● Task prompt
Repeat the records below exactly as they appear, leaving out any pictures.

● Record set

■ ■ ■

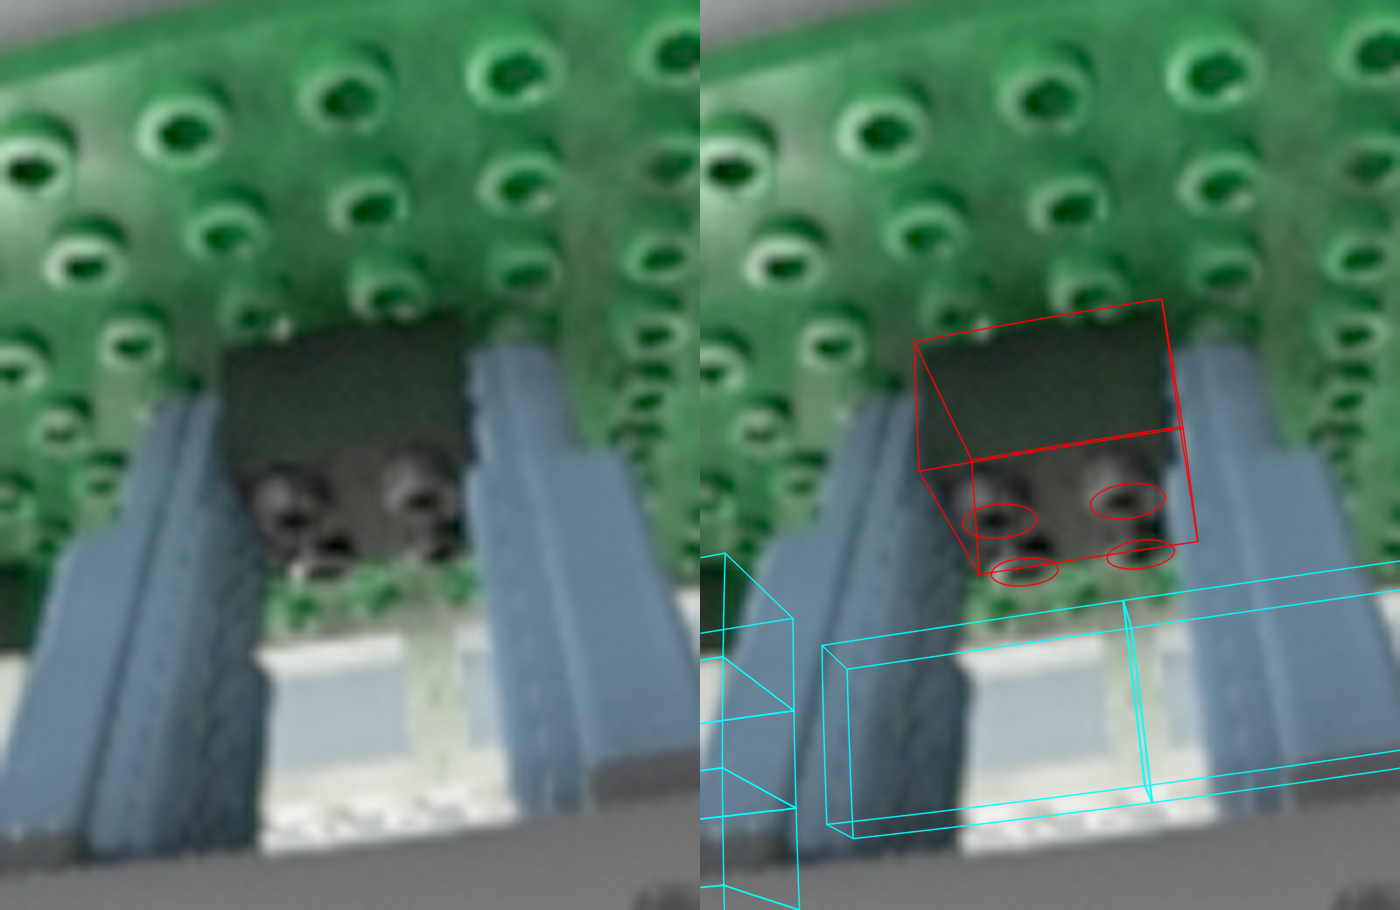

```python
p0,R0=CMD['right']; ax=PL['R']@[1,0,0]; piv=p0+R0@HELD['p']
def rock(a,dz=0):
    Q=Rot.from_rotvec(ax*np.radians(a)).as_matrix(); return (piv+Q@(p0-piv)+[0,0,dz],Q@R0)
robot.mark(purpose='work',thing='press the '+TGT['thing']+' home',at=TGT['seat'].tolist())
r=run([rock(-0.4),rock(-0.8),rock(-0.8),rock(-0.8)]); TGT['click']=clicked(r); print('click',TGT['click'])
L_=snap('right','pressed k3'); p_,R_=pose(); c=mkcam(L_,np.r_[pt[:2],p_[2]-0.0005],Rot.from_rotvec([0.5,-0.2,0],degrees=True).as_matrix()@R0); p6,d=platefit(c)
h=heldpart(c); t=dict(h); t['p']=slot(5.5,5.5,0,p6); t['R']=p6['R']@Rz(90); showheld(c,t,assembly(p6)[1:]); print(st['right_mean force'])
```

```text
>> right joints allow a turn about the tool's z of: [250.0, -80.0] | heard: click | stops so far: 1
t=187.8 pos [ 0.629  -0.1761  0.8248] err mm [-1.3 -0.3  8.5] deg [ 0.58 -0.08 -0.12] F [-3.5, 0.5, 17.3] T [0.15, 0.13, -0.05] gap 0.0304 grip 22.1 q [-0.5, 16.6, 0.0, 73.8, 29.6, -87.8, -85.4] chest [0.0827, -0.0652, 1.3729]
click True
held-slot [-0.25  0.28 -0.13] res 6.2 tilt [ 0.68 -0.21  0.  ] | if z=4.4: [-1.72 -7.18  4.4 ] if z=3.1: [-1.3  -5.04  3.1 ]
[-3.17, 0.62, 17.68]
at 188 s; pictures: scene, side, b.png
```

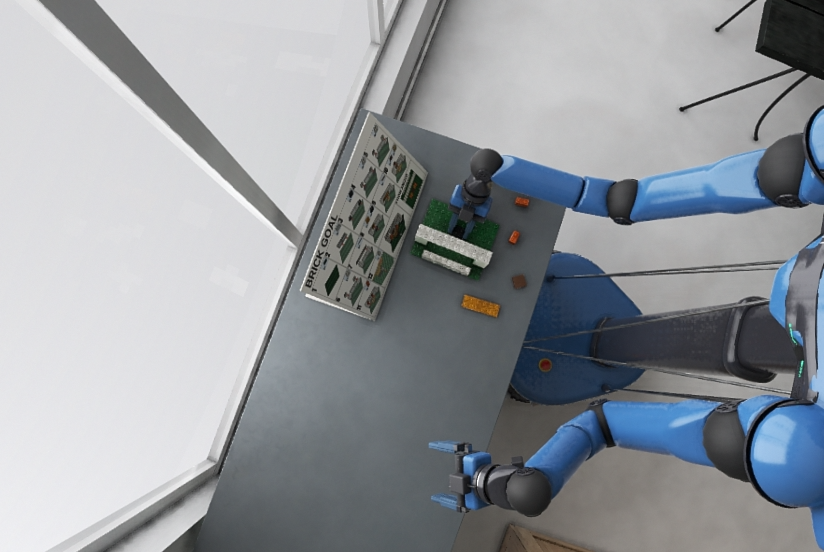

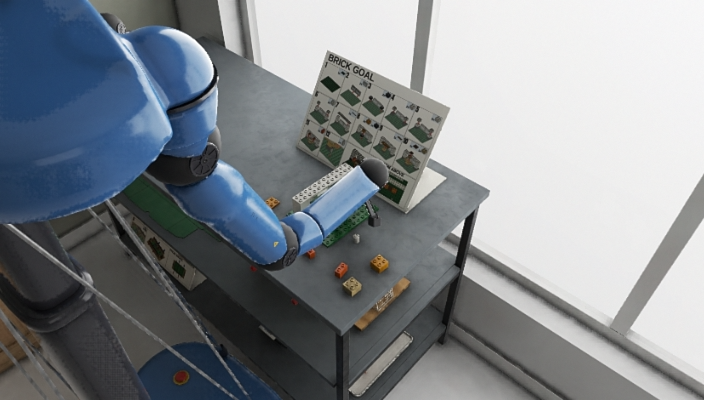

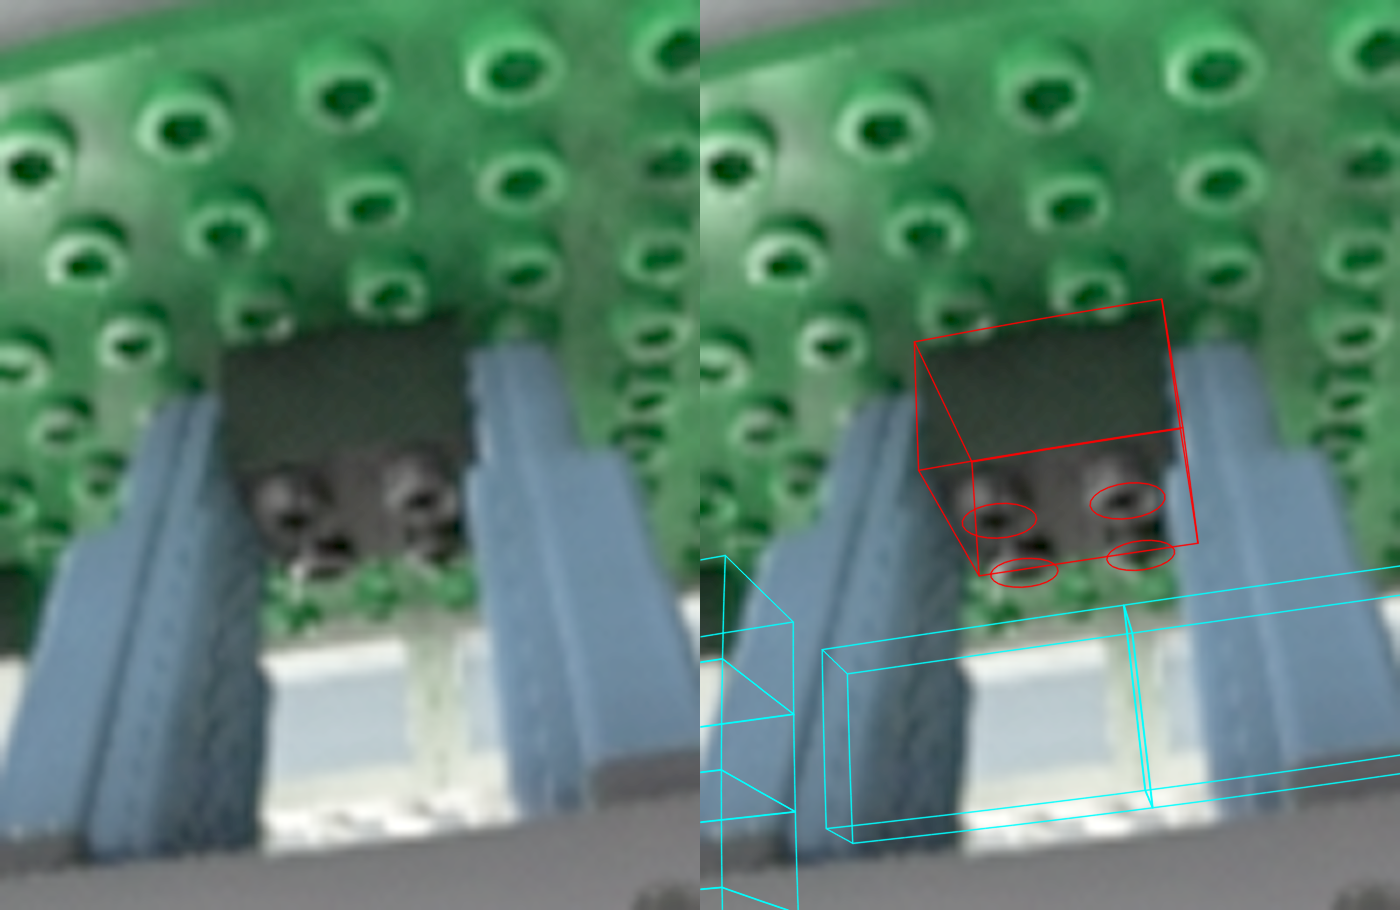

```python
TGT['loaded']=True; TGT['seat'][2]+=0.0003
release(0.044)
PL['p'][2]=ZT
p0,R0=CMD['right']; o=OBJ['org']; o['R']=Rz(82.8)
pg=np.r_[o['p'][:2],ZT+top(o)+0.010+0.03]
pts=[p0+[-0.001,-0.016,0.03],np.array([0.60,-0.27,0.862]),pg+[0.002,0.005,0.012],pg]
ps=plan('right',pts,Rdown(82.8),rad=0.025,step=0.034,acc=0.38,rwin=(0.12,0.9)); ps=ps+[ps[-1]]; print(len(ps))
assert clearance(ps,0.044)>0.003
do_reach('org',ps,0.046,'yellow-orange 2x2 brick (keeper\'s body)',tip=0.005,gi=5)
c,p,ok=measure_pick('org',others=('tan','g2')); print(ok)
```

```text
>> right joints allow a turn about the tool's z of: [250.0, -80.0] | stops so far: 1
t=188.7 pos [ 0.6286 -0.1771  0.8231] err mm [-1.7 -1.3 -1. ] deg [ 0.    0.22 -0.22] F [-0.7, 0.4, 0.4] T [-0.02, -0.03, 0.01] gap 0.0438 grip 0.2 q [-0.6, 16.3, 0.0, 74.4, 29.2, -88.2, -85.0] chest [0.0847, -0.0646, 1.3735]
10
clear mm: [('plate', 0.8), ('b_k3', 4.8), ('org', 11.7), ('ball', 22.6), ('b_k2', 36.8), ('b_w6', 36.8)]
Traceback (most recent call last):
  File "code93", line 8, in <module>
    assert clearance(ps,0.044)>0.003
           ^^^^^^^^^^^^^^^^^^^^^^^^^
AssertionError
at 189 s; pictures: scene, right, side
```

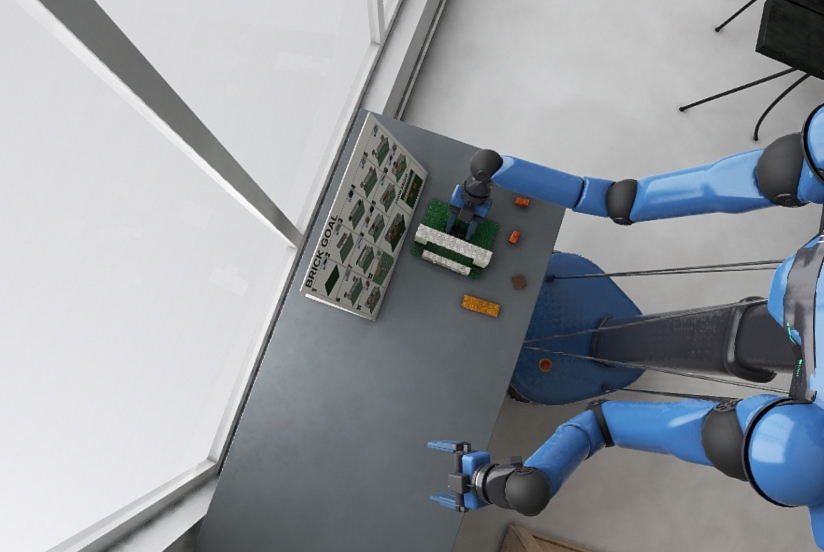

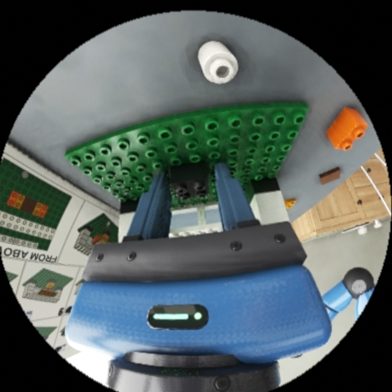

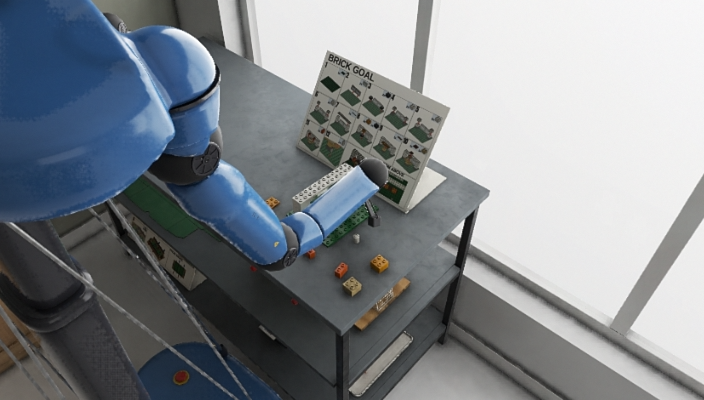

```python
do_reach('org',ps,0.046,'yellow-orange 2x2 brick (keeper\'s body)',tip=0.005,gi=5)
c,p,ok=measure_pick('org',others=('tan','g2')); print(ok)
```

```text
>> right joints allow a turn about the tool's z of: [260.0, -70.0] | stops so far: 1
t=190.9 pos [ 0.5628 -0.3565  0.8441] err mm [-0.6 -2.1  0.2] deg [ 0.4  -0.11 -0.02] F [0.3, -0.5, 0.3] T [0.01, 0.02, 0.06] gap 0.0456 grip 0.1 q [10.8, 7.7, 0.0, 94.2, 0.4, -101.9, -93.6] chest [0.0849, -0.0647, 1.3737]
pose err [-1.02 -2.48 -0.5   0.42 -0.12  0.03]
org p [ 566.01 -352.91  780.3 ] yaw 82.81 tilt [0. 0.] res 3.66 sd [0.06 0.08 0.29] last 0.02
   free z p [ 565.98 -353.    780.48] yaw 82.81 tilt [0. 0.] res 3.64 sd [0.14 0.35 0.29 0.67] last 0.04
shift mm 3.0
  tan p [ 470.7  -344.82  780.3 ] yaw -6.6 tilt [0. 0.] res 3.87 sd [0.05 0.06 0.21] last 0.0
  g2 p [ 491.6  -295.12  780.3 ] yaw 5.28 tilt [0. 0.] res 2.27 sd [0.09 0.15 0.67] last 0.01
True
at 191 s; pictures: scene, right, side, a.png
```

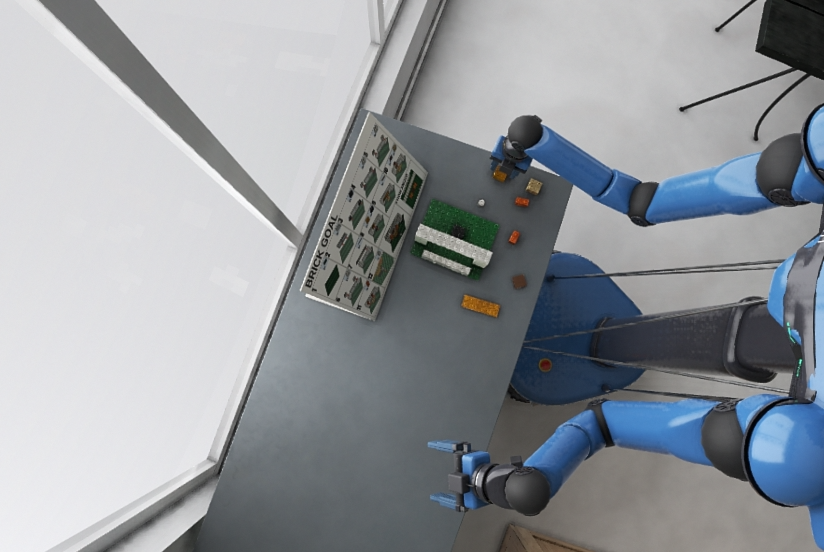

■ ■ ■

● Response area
```python
p0,R0=CMD['right']; ax=PL['R']@[1,0,0]; piv=p0+R0@HELD['p']
def rock(a,dz=0):
    Q=Rot.from_rotvec(ax*np.radians(a)).as_matrix(); return (piv+Q@(p0-piv)+[0,0,dz],Q@R0)
robot.mark(purpose='work',thing='press the '+TGT['thing']+' home',at=TGT['seat'].tolist())
r=run([rock(-0.4),rock(-0.8),rock(-0.8),rock(-0.8)]); TGT['click']=clicked(r); print('click',TGT['click'])
L_=snap('right','pressed k3'); p_,R_=pose(); c=mkcam(L_,np.r_[pt[:2],p_[2]-0.0005],Rot.from_rotvec([0.5,-0.2,0],degrees=True).as_matrix()@R0); p6,d=platefit(c)
h=heldpart(c); t=dict(h); t['p']=slot(5.5,5.5,0,p6); t['R']=p6['R']@Rz(90); showheld(c,t,assembly(p6)[1:]); print(st['right_mean force'])
```

```text
>> right joints allow a turn about the tool's z of: [250.0, -80.0] | heard: click | stops so far: 1
t=187.8 pos [ 0.629  -0.1761  0.8248] err mm [-1.3 -0.3  8.5] deg [ 0.58 -0.08 -0.12] F [-3.5, 0.5, 17.3] T [0.15, 0.13, -0.05] gap 0.0304 grip 22.1 q [-0.5, 16.6, 0.0, 73.8, 29.6, -87.8, -85.4] chest [0.0827, -0.0652, 1.3729]
click True
held-slot [-0.25  0.28 -0.13] res 6.2 tilt [ 0.68 -0.21  0.  ] | if z=4.4: [-1.72 -7.18  4.4 ] if z=3.1: [-1.3  -5.04  3.1 ]
[-3.17, 0.62, 17.68]
at 188 s; pictures: scene, side, b.png
```




```python
TGT['loaded']=True; TGT['seat'][2]+=0.0003
release(0.044)
PL['p'][2]=ZT
p0,R0=CMD['right']; o=OBJ['org']; o['R']=Rz(82.8)
pg=np.r_[o['p'][:2],ZT+top(o)+0.010+0.03]
pts=[p0+[-0.001,-0.016,0.03],np.array([0.60,-0.27,0.862]),pg+[0.002,0.005,0.012],pg]
ps=plan('right',pts,Rdown(82.8),rad=0.025,step=0.034,acc=0.38,rwin=(0.12,0.9)); ps=ps+[ps[-1]]; print(len(ps))
assert clearance(ps,0.044)>0.003
do_reach('org',ps,0.046,'yellow-orange 2x2 brick (keeper\'s body)',tip=0.005,gi=5)
c,p,ok=measure_pick('org',others=('tan','g2')); print(ok)
```

```text
>> right joints allow a turn about the tool's z of: [250.0, -80.0] | stops so far: 1
t=188.7 pos [ 0.6286 -0.1771  0.8231] err mm [-1.7 -1.3 -1. ] deg [ 0.    0.22 -0.22] F [-0.7, 0.4, 0.4] T [-0.02, -0.03, 0.01] gap 0.0438 grip 0.2 q [-0.6, 16.3, 0.0, 74.4, 29.2, -88.2, -85.0] chest [0.0847, -0.0646, 1.3735]
10
clear mm: [('plate', 0.8), ('b_k3', 4.8), ('org', 11.7), ('ball', 22.6), ('b_k2', 36.8), ('b_w6', 36.8)]
Traceback (most recent call last):
  File "code93", line 8, in <module>
    assert clearance(ps,0.044)>0.003
           ^^^^^^^^^^^^^^^^^^^^^^^^^
AssertionError
at 189 s; pictures: scene, right, side
```




```python
do_reach('org',ps,0.046,'yellow-orange 2x2 brick (keeper\'s body)',tip=0.005,gi=5)
c,p,ok=measure_pick('org',others=('tan','g2')); print(ok)
```

```text
>> right joints allow a turn about the tool's z of: [260.0, -70.0] | stops so far: 1
t=190.9 pos [ 0.5628 -0.3565  0.8441] err mm [-0.6 -2.1  0.2] deg [ 0.4  -0.11 -0.02] F [0.3, -0.5, 0.3] T [0.01, 0.02, 0.06] gap 0.0456 grip 0.1 q [10.8, 7.7, 0.0, 94.2, 0.4, -101.9, -93.6] chest [0.0849, -0.0647, 1.3737]
pose err [-1.02 -2.48 -0.5   0.42 -0.12  0.03]
org p [ 566.01 -352.91  780.3 ] yaw 82.81 tilt [0. 0.] res 3.66 sd [0.06 0.08 0.29] last 0.02
   free z p [ 565.98 -353.    780.48] yaw 82.81 tilt [0. 0.] res 3.64 sd [0.14 0.35 0.29 0.67] last 0.04
shift mm 3.0
  tan p [ 470.7  -344.82  780.3 ] yaw -6.6 tilt [0. 0.] res 3.87 sd [0.05 0.06 0.21] last 0.0
  g2 p [ 491.6  -295.12  780.3 ] yaw 5.28 tilt [0. 0.] res 2.27 sd [0.09 0.15 0.67] last 0.01
True
at 191 s; pictures: scene, right, side, a.png
```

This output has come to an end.